She slid her gaze toward her cousin to see how she took this news. She was gratified to see an

astonished Rebecca suck in her breath.

“What?” Rebecca cried. “You’re engaged?”

“Indeed I am,” Victoria said, delighted that she was able to share her news at last. She’d been feeling as

if she might burst from keeping it to herself. It was a relief to tell someone, even if that someone had the ill

judgment to think of Jacob Carstairs as marriageable.

“See, here is his signet ring.” Victoria held out her hand so that Rebecca could examine the gold ring that

Victoria was forced to wear on her middle finger, and not her third, as it was so large on her. Mariah,

sidling by with her arms full of Victoria’s underthings, also stopped to admire it.

“But this is the crest of the Earl of Malfrey,” Rebecca cried as she bent to examine the ring. “Oh, Vicky!

Don’t say you are engaged to Hugo Rothschild!”

“Indeed I am,” Victoria said importantly, pleased to see that this news seemed to be causing Mariah to

treat her pantaloons with more reverence. “I met him on board the ship, and he asked me to marry him

three nights ago, just before he disembarked for Lisbon, where he has business.” Then she added as an

afterthought, “You must promise not to tell anyone, Becky.

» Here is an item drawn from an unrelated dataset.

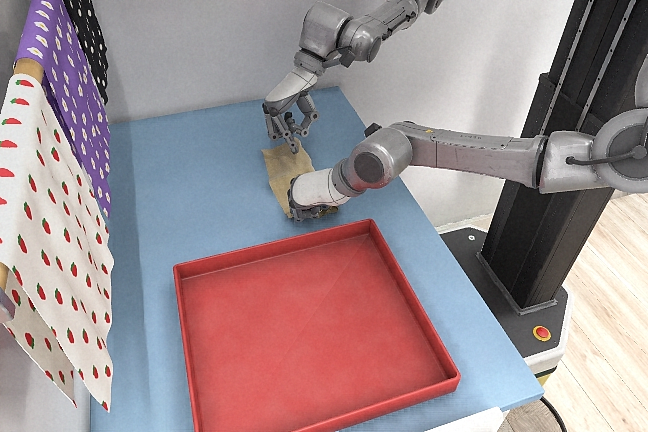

You, too, Mariah. Lord Malfrey asked that

we keep our engagement secret until he returns to London and can introduce me properly to his mother.”

“I’ll not say a word, m’lady,” Mariah declared staunchly. Rebecca was not so quick to promise,

however.

“Engaged!” Rebecca looked stunned. “And to Lord Malfrey! He is so very handsome! And stylish, too.

Why, I have seen him at Almack’s many a time, and never once has he worn the same waistcoat. He is a

most pleasing gentleman… all that is amiable and obliging.” Then the pretty face clouded over. “But

Vicky, you’re only sixteen. Will your uncles allow you to marry so young?”

Victoria shrugged. “What can they do about it? They’re back in India, and I’m here.”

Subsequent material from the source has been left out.